HTML5 Video Encoding Using ffmpeg

25/11/14 Permalink

HTML5 video is a new technology that simplifies the process of displaying web video on your website. Flash is still the main player on the web but HTML5 video is starting to gain prominence. The way to display video is via some very simple HTML code:

<video id="video" controls="true" preload="none">
<source src="video.webm" type="video/webm">
<source src="video.mp4" type="video/mp4">	
This message displays when there is no HTML5 video support.
</video>

As if it was as simple as that. The different <sources>'s are URL locations to differently encoded versions of the same video. These are needed because different browsers have different available video decoders. Check here for current support.
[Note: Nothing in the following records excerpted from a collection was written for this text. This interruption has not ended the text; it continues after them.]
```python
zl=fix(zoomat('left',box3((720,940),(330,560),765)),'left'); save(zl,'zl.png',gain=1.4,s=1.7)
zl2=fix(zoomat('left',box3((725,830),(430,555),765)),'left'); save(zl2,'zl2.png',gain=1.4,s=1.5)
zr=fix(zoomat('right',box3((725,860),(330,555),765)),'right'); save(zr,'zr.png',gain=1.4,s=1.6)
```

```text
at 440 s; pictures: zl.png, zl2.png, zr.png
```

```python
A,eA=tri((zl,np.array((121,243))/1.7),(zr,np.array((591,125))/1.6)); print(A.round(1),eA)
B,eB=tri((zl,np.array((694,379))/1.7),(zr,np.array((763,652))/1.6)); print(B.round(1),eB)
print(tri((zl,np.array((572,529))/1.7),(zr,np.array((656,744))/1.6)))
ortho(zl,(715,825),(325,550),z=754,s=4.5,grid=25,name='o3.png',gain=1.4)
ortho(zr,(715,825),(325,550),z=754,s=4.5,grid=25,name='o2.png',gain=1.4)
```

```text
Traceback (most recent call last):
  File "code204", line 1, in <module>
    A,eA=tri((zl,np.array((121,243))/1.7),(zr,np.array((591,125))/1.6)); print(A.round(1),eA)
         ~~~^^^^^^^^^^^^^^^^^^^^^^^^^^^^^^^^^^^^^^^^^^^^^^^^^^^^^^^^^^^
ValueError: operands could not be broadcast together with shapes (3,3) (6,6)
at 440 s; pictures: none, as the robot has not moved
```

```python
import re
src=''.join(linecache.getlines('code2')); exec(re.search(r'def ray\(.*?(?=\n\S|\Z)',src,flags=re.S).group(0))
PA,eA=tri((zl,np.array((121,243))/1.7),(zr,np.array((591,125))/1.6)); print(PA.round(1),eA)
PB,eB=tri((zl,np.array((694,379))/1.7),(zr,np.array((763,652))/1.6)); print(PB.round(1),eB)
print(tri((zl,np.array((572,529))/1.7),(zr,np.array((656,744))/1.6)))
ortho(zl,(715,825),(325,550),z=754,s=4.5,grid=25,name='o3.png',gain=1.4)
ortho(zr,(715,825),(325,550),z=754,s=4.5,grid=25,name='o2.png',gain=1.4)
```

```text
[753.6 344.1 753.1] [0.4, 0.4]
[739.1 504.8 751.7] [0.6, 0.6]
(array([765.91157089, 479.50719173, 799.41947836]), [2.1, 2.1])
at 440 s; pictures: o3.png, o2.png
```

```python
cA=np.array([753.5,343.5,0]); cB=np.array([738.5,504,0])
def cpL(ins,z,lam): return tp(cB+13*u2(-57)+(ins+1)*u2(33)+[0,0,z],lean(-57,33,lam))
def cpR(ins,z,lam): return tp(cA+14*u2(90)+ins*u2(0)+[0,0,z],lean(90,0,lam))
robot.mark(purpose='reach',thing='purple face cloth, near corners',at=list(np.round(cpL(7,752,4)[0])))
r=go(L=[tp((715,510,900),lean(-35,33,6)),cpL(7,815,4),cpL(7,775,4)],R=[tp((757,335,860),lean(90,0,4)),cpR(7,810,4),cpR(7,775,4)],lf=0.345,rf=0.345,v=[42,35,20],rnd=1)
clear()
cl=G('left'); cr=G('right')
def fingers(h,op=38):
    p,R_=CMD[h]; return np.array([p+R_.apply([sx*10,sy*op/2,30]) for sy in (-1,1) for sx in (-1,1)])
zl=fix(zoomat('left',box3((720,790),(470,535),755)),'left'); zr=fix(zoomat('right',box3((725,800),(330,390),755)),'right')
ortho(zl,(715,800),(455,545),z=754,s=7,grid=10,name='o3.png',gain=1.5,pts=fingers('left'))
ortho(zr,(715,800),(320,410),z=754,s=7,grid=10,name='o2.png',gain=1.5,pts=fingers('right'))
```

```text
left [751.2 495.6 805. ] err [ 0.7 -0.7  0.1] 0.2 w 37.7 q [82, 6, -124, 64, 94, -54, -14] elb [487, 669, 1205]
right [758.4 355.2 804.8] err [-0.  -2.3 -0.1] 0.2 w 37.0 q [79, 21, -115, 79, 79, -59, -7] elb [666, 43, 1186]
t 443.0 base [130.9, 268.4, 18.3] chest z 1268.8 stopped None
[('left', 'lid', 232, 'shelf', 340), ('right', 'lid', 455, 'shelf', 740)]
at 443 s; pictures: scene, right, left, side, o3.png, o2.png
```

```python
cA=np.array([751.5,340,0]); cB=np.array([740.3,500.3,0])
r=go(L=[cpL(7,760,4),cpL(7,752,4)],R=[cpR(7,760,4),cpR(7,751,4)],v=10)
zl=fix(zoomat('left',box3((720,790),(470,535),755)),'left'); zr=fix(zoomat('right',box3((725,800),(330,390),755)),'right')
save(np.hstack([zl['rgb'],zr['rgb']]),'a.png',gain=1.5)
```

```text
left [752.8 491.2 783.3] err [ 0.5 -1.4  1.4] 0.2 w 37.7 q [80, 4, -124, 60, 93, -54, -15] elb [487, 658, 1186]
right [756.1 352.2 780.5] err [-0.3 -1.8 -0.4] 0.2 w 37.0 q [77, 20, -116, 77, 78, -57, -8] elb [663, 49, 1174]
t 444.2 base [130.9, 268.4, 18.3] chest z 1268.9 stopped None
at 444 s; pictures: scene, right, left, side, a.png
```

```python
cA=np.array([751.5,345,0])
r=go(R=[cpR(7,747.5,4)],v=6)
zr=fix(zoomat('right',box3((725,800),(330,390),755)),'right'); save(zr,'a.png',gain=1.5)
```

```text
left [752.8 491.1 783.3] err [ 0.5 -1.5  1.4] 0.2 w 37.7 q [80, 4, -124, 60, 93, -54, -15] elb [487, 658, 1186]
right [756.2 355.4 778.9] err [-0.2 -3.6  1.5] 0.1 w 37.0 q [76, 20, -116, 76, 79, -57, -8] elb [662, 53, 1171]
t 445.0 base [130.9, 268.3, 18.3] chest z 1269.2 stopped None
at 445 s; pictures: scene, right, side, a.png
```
Encoding in h264 and webm will cover the vast majority of browsers and here's how you do it with ffmpeg (you will need the libx264 & libfaac codecs for h264 video, and libvpx & libvorbis for webm):

h264 (mp4)ffmpeg -i video.avi -c:v libx264 -c:a libfaac -b:v 500k -b:a 128k -profile:v baseline video.mp4
webmffmpeg -i video.avi -c:v libvpx -c:a libvorbis -b:v 500k -b:a 128k video.webm

Nuances:

  • Internet Explorer 9 plays h264 but was only happy when I set the audio bit rate to 128k. 64k didn't work.
  • With some browsers your web server must send back the headers Content-Type: video/mp4 for h264 and Content-Type: video/webm for webm.
  • Safari on Windows requires you to install QuickTime to play h264.